Fast charging means voltages in the mid 14s but also keeping that voltage there during the Absorption stage. If the voltage drops to 14.2 (Iota) or 13.6 (PowerMax/BoonDocker) for Absorption, then the amps to the battery will be much fewer than at mid-14s Vabs, and waste a bunch of generator time.
The PD with Charge Wizard gives you a way to keep the Vabs at 14.4, so that is good (although might not match battery specs), but the PD has a weakness during Bulk where it does not seem to hold constant amps so you get fewer amps and longer time, and it seems to also do a few amps less than rating at first. You can get around that by buying a higher rating PD and that will work fairly well.
The Adjustable charger is a better way where it will hold constant rated amps for Bulk. It lets you select your Vabs and it stays at that, which is what you want for fast charging right to the time you stop the recharge. If that is when it is full, you have to then lower the voltage to 13.6 yourself, or just detach your fast charger and go onto the rig's converter doing 13.6.
The selection of Vabs at say 14.8 means you have a single voltage charger at 14.8. That means it does two charging stages, Bulk and Absorption. That is what you want for the fast charging part. Of course you would stop the recharge early at say 90% SOC if on generator time.
The choice of voltage for Vabs is based on the battery maker's own spec. Trojan says 14.8. Others have their own specs, especially AGMs vary. That is based on 77F outside, so if it is 35F out you would crank the Vabs to 15.2v to get it right. If your charger has temp compensation, it will do that for you.

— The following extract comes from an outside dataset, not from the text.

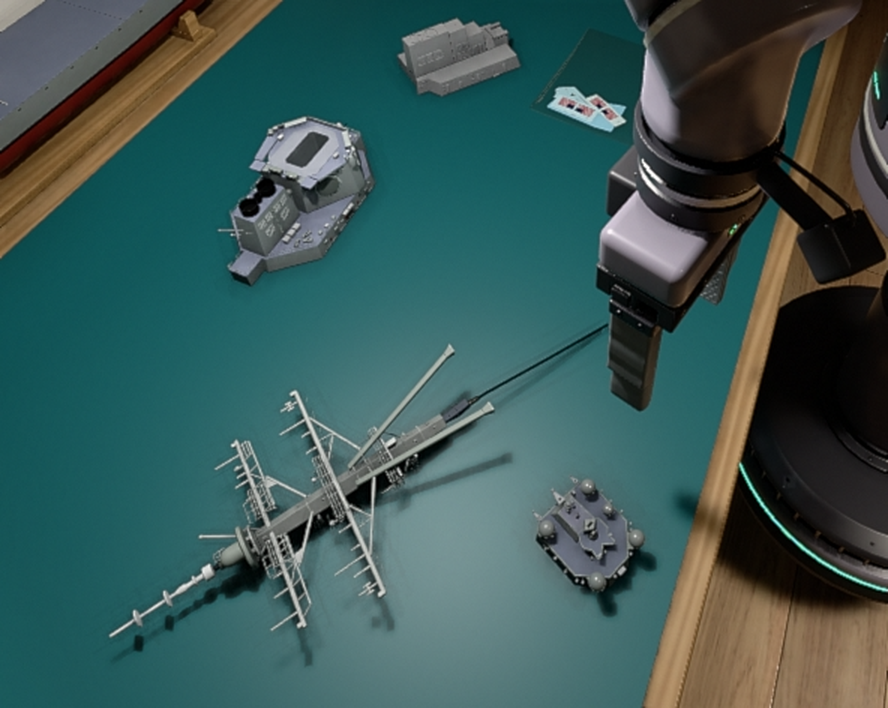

The rig is safe up to 15.3 volts, never mind the temperature, Norcold says 15.4 is the input limit, eg. If you want to equalize at 16v, you should do that with the batts disconnected from the rig (the rig can run its 12v with the converter, no batts while you do that)
Another wrinkle is with temp comp, your 14.8 setting might get to 15+ in the cold. With solar (you wouldn't be using the inverter if the gen is on), this can be over the inverter's imput limit, where many have 15v for that. To run the inverter you would need to turn off the solar, let the BatV drop below 15v and then start the inverter, and now turn the solar back on--with the inverter running BatV will stay below 15.